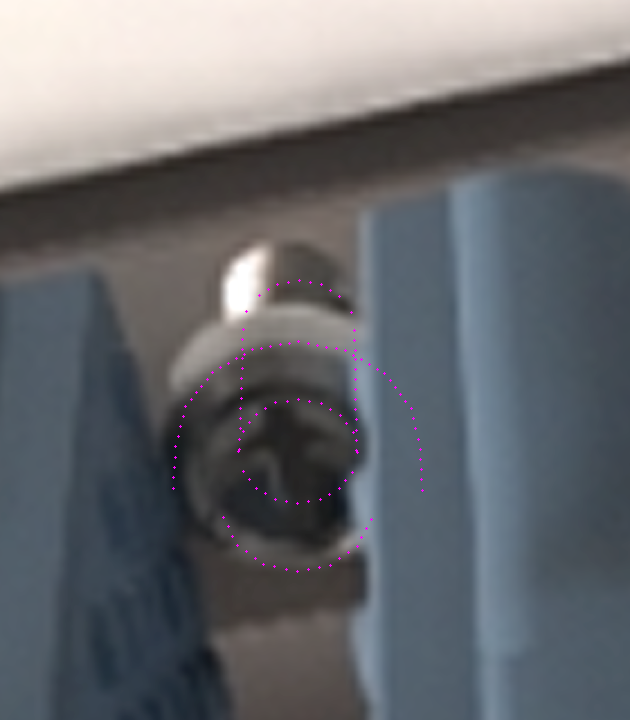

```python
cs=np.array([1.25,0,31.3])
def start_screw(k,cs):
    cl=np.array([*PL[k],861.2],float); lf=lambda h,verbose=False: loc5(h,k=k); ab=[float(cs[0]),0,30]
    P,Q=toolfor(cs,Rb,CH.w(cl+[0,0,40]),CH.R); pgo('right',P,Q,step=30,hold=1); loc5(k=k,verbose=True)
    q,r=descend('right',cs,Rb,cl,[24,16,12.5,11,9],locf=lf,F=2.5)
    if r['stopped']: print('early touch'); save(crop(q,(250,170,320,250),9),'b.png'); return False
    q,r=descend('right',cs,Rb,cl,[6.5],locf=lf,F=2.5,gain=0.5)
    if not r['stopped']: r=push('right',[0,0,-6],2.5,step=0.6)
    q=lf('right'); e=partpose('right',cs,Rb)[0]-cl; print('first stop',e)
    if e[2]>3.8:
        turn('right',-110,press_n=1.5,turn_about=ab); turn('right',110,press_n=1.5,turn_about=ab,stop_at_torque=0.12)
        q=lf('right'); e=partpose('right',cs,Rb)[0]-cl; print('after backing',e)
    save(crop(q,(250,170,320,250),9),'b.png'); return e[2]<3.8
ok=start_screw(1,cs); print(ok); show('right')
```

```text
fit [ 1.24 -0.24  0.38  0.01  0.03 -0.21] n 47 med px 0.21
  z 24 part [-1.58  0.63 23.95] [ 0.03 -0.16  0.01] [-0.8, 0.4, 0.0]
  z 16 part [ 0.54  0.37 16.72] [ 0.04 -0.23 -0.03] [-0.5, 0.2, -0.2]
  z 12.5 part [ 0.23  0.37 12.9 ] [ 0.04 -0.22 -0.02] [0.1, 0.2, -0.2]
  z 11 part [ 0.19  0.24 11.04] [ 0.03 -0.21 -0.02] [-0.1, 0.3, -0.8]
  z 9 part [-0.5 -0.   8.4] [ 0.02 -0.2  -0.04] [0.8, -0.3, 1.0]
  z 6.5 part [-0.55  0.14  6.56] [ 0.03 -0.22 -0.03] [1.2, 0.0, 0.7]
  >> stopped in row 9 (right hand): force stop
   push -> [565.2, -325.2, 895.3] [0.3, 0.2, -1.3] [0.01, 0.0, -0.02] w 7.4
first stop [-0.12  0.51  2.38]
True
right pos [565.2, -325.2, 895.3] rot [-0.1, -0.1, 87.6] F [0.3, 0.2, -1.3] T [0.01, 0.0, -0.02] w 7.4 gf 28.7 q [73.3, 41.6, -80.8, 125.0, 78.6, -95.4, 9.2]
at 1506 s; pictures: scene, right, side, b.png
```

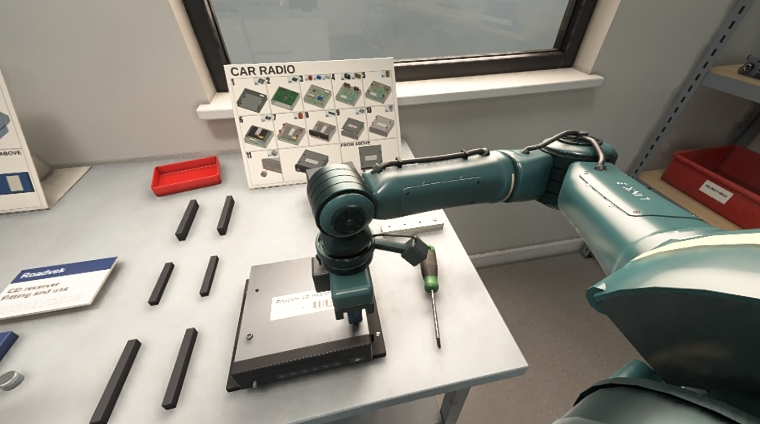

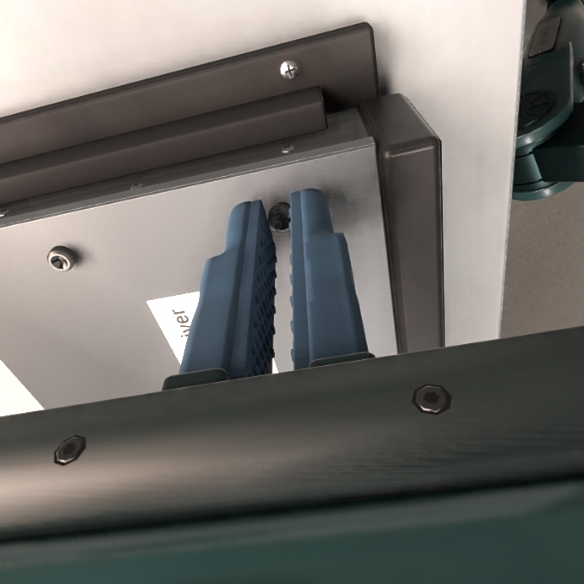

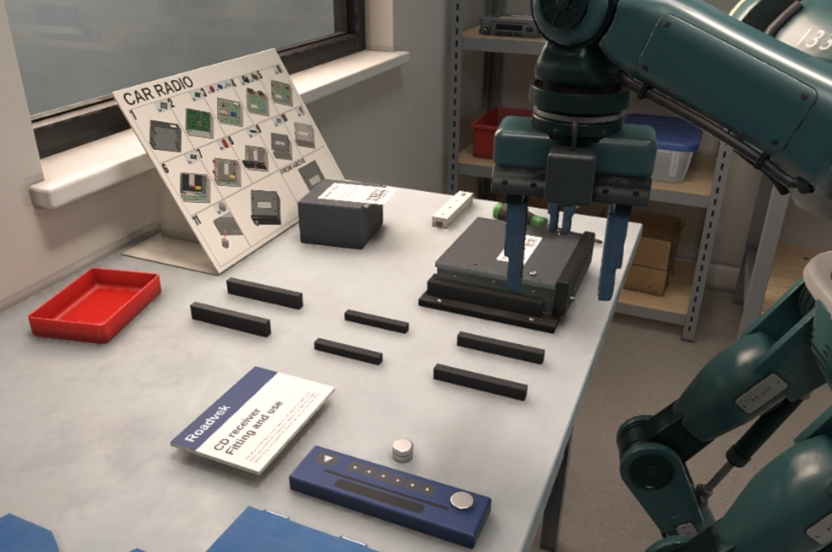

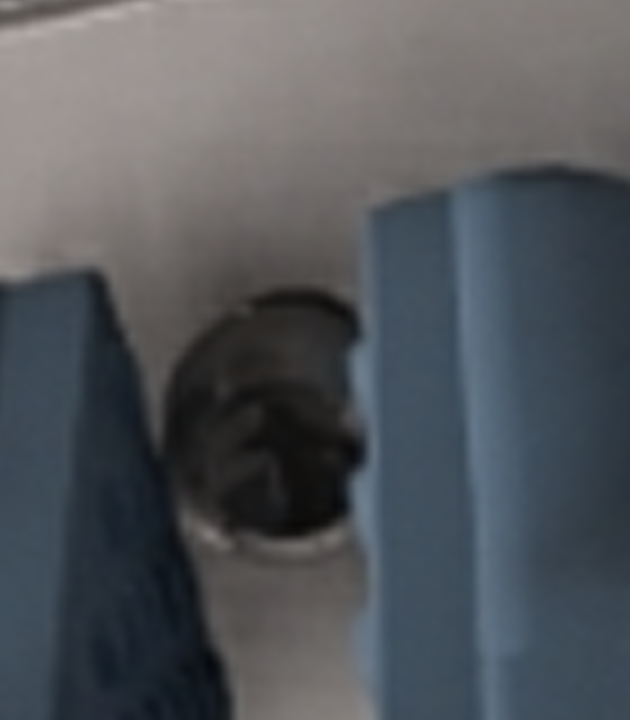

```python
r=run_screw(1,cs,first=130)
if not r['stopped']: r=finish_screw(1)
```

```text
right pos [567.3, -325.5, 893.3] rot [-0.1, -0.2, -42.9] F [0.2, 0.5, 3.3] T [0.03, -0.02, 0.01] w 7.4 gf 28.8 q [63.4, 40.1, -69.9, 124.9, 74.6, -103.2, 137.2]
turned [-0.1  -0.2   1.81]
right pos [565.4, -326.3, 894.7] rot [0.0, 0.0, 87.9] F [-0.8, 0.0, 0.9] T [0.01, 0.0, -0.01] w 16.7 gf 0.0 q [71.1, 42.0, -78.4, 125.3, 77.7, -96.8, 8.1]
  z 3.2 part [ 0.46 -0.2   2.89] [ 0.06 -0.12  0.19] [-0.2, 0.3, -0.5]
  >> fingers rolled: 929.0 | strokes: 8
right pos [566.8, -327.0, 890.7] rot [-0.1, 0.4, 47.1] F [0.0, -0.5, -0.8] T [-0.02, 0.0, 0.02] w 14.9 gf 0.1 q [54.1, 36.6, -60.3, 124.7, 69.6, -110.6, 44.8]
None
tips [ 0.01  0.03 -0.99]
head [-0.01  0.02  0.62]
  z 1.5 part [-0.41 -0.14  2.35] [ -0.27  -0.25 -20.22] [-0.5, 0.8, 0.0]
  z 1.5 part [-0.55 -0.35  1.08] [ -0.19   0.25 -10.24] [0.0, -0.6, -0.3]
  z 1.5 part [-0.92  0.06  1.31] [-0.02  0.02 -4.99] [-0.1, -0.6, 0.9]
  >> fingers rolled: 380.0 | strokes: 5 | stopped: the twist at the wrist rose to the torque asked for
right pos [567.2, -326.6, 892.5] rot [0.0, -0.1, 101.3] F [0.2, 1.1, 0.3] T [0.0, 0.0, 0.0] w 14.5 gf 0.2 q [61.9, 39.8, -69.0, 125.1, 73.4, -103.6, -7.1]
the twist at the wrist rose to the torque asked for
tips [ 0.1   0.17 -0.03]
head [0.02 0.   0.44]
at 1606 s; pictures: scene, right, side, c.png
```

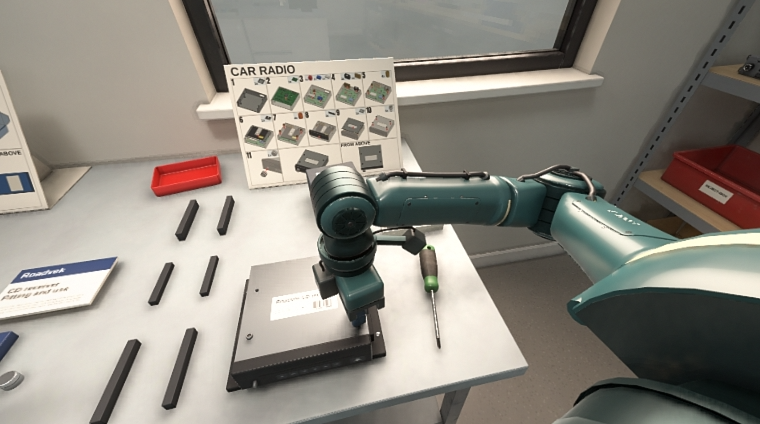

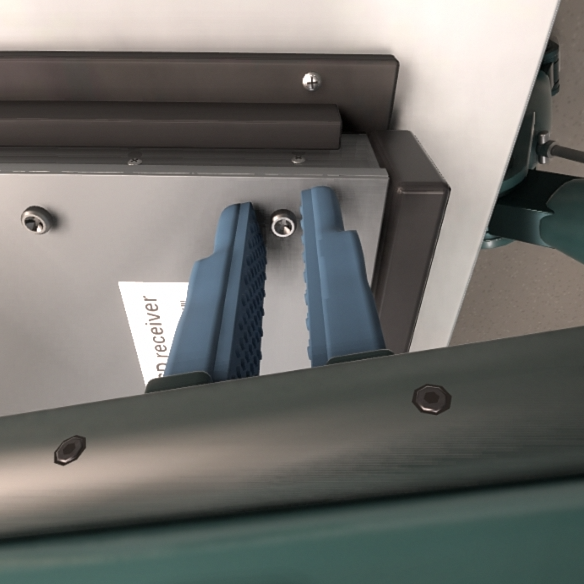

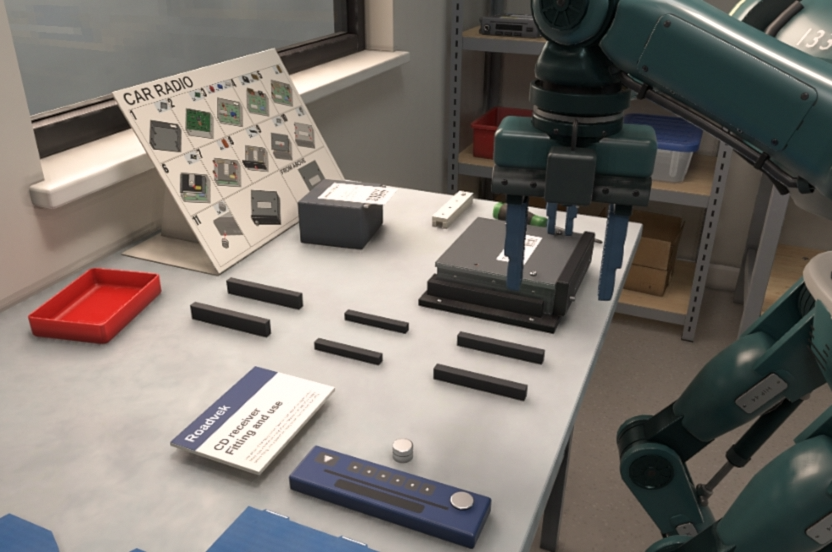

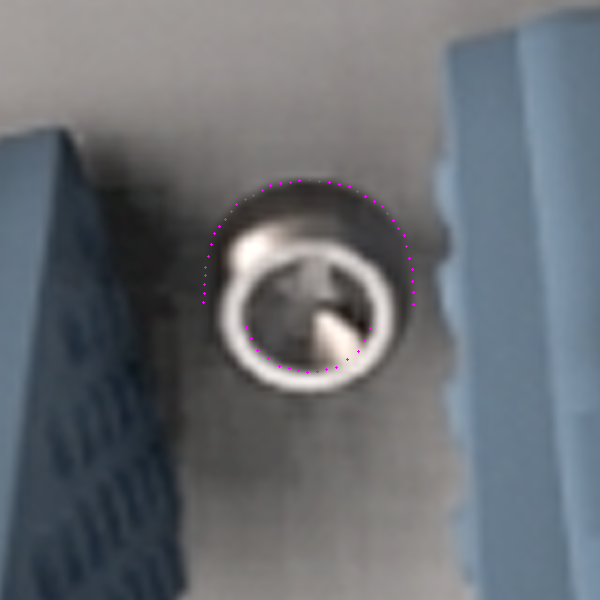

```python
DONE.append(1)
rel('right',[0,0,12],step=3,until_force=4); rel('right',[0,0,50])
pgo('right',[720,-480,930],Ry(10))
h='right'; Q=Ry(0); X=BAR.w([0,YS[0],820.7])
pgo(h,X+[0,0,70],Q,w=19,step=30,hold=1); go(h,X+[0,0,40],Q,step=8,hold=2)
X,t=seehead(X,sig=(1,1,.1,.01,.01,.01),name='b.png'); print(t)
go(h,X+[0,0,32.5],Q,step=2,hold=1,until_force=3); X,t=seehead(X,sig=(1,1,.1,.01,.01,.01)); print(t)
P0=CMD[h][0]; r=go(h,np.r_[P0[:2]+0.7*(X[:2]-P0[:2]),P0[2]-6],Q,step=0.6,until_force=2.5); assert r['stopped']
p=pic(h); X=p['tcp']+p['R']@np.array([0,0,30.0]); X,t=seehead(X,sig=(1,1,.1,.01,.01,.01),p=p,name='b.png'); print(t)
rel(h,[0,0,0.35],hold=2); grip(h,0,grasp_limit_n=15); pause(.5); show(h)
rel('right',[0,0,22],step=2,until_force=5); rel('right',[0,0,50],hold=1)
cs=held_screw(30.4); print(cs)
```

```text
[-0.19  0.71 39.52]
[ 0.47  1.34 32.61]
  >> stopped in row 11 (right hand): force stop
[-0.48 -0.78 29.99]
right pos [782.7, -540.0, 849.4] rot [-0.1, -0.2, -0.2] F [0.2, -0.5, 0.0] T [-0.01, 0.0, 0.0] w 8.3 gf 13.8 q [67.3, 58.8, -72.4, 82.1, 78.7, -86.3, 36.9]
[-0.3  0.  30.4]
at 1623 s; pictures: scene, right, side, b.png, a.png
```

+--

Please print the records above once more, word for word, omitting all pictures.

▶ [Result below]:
```python
cs=np.array([1.25,0,31.3])
def start_screw(k,cs):
    cl=np.array([*PL[k],861.2],float); lf=lambda h,verbose=False: loc5(h,k=k); ab=[float(cs[0]),0,30]
    P,Q=toolfor(cs,Rb,CH.w(cl+[0,0,40]),CH.R); pgo('right',P,Q,step=30,hold=1); loc5(k=k,verbose=True)
    q,r=descend('right',cs,Rb,cl,[24,16,12.5,11,9],locf=lf,F=2.5)
    if r['stopped']: print('early touch'); save(crop(q,(250,170,320,250),9),'b.png'); return False
    q,r=descend('right',cs,Rb,cl,[6.5],locf=lf,F=2.5,gain=0.5)
    if not r['stopped']: r=push('right',[0,0,-6],2.5,step=0.6)
    q=lf('right'); e=partpose('right',cs,Rb)[0]-cl; print('first stop',e)
    if e[2]>3.8:
        turn('right',-110,press_n=1.5,turn_about=ab); turn('right',110,press_n=1.5,turn_about=ab,stop_at_torque=0.12)
        q=lf('right'); e=partpose('right',cs,Rb)[0]-cl; print('after backing',e)
    save(crop(q,(250,170,320,250),9),'b.png'); return e[2]<3.8
ok=start_screw(1,cs); print(ok); show('right')
```

```text
fit [ 1.24 -0.24  0.38  0.01  0.03 -0.21] n 47 med px 0.21
  z 24 part [-1.58  0.63 23.95] [ 0.03 -0.16  0.01] [-0.8, 0.4, 0.0]
  z 16 part [ 0.54  0.37 16.72] [ 0.04 -0.23 -0.03] [-0.5, 0.2, -0.2]
  z 12.5 part [ 0.23  0.37 12.9 ] [ 0.04 -0.22 -0.02] [0.1, 0.2, -0.2]
  z 11 part [ 0.19  0.24 11.04] [ 0.03 -0.21 -0.02] [-0.1, 0.3, -0.8]
  z 9 part [-0.5 -0.   8.4] [ 0.02 -0.2  -0.04] [0.8, -0.3, 1.0]
  z 6.5 part [-0.55  0.14  6.56] [ 0.03 -0.22 -0.03] [1.2, 0.0, 0.7]
  >> stopped in row 9 (right hand): force stop
   push -> [565.2, -325.2, 895.3] [0.3, 0.2, -1.3] [0.01, 0.0, -0.02] w 7.4
first stop [-0.12  0.51  2.38]
True
right pos [565.2, -325.2, 895.3] rot [-0.1, -0.1, 87.6] F [0.3, 0.2, -1.3] T [0.01, 0.0, -0.02] w 7.4 gf 28.7 q [73.3, 41.6, -80.8, 125.0, 78.6, -95.4, 9.2]
at 1506 s; pictures: scene, right, side, b.png
```





```python
r=run_screw(1,cs,first=130)
if not r['stopped']: r=finish_screw(1)
```

```text
right pos [567.3, -325.5, 893.3] rot [-0.1, -0.2, -42.9] F [0.2, 0.5, 3.3] T [0.03, -0.02, 0.01] w 7.4 gf 28.8 q [63.4, 40.1, -69.9, 124.9, 74.6, -103.2, 137.2]
turned [-0.1  -0.2   1.81]
right pos [565.4, -326.3, 894.7] rot [0.0, 0.0, 87.9] F [-0.8, 0.0, 0.9] T [0.01, 0.0, -0.01] w 16.7 gf 0.0 q [71.1, 42.0, -78.4, 125.3, 77.7, -96.8, 8.1]
  z 3.2 part [ 0.46 -0.2   2.89] [ 0.06 -0.12  0.19] [-0.2, 0.3, -0.5]
  >> fingers rolled: 929.0 | strokes: 8
right pos [566.8, -327.0, 890.7] rot [-0.1, 0.4, 47.1] F [0.0, -0.5, -0.8] T [-0.02, 0.0, 0.02] w 14.9 gf 0.1 q [54.1, 36.6, -60.3, 124.7, 69.6, -110.6, 44.8]
None
tips [ 0.01  0.03 -0.99]
head [-0.01  0.02  0.62]
  z 1.5 part [-0.41 -0.14  2.35] [ -0.27  -0.25 -20.22] [-0.5, 0.8, 0.0]
  z 1.5 part [-0.55 -0.35  1.08] [ -0.19   0.25 -10.24] [0.0, -0.6, -0.3]
  z 1.5 part [-0.92  0.06  1.31] [-0.02  0.02 -4.99] [-0.1, -0.6, 0.9]
  >> fingers rolled: 380.0 | strokes: 5 | stopped: the twist at the wrist rose to the torque asked for
right pos [567.2, -326.6, 892.5] rot [0.0, -0.1, 101.3] F [0.2, 1.1, 0.3] T [0.0, 0.0, 0.0] w 14.5 gf 0.2 q [61.9, 39.8, -69.0, 125.1, 73.4, -103.6, -7.1]
the twist at the wrist rose to the torque asked for
tips [ 0.1   0.17 -0.03]
head [0.02 0.   0.44]
at 1606 s; pictures: scene, right, side, c.png
```





```python
DONE.append(1)
rel('right',[0,0,12],step=3,until_force=4); rel('right',[0,0,50])
pgo('right',[720,-480,930],Ry(10))
h='right'; Q=Ry(0); X=BAR.w([0,YS[0],820.7])
pgo(h,X+[0,0,70],Q,w=19,step=30,hold=1); go(h,X+[0,0,40],Q,step=8,hold=2)
X,t=seehead(X,sig=(1,1,.1,.01,.01,.01),name='b.png'); print(t)
go(h,X+[0,0,32.5],Q,step=2,hold=1,until_force=3); X,t=seehead(X,sig=(1,1,.1,.01,.01,.01)); print(t)
P0=CMD[h][0]; r=go(h,np.r_[P0[:2]+0.7*(X[:2]-P0[:2]),P0[2]-6],Q,step=0.6,until_force=2.5); assert r['stopped']
p=pic(h); X=p['tcp']+p['R']@np.array([0,0,30.0]); X,t=seehead(X,sig=(1,1,.1,.01,.01,.01),p=p,name='b.png'); print(t)
rel(h,[0,0,0.35],hold=2); grip(h,0,grasp_limit_n=15); pause(.5); show(h)
rel('right',[0,0,22],step=2,until_force=5); rel('right',[0,0,50],hold=1)
cs=held_screw(30.4); print(cs)
```

```text
[-0.19  0.71 39.52]
[ 0.47  1.34 32.61]
  >> stopped in row 11 (right hand): force stop
[-0.48 -0.78 29.99]
right pos [782.7, -540.0, 849.4] rot [-0.1, -0.2, -0.2] F [0.2, -0.5, 0.0] T [-0.01, 0.0, 0.0] w 8.3 gf 13.8 q [67.3, 58.8, -72.4, 82.1, 78.7, -86.3, 36.9]
[-0.3  0.  30.4]
at 1623 s; pictures: scene, right, side, b.png, a.png
```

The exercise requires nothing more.